Waktu berjalan begitu cepat, kini kondisi Kristina sudah benar-benar pulih. Hingga sudah bisa beraktifitas ke kantor kembali.


Hubungannya dengan Alberto juga semakin dekat saja. Namun kedekatannya juga tak di sukai oleh Yesi.


"Bagaimana caraku menyingkirkan si janda itu?" batin Yesi.


"Hem, jika papah tidak terus-terusan memojokkanku masalah perusahaan. Pasti otakku sudah menemukan jalan untuk menyingkirkan si janda genit itu," kembali Yesi menggerutu sendiri.


"Nak, ikut papah ke kantor sekarang. Karena mulai hari ini papah ingin memulai mengajarimu tentang urusan kantor. Kamu juga akan papah perkenalkan dengan klien papah yang seusiamu," Irwan berkata seraya bersemangat.


"Jangan bilang papah mau menjodohkanku dengan rekan bisnis papah?" Yesi sudah kesal duluan.

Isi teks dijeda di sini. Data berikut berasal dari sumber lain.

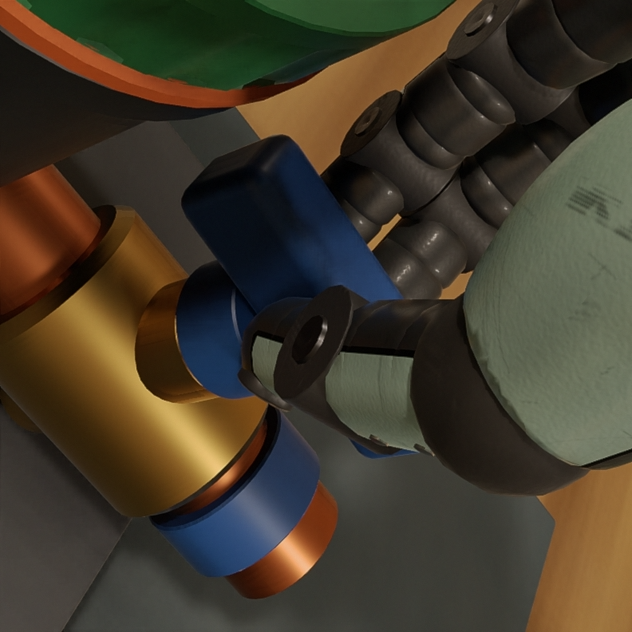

"Hhaa, kamu belum apa-apa sudah berprasangka buruk dulu dengan papah. Kelak kamu yang akan menggantikan papah, makanya papah akan perkenalkan klien papah satu persatu padamu. Klien yang mau papah kenalkan yang seumuranmu klien wanita. Masih muda tapi sudah sukses, papah ingin kamu bisa menjadi wanita mandiri seperti klien papah yang satu ini," Irwan menjelaskan panjang lebar.


"Hem, seperti apa sih? kok aku jadi penasaran, karena sepertinya papah sangat menyanjungnya," batin Yesi.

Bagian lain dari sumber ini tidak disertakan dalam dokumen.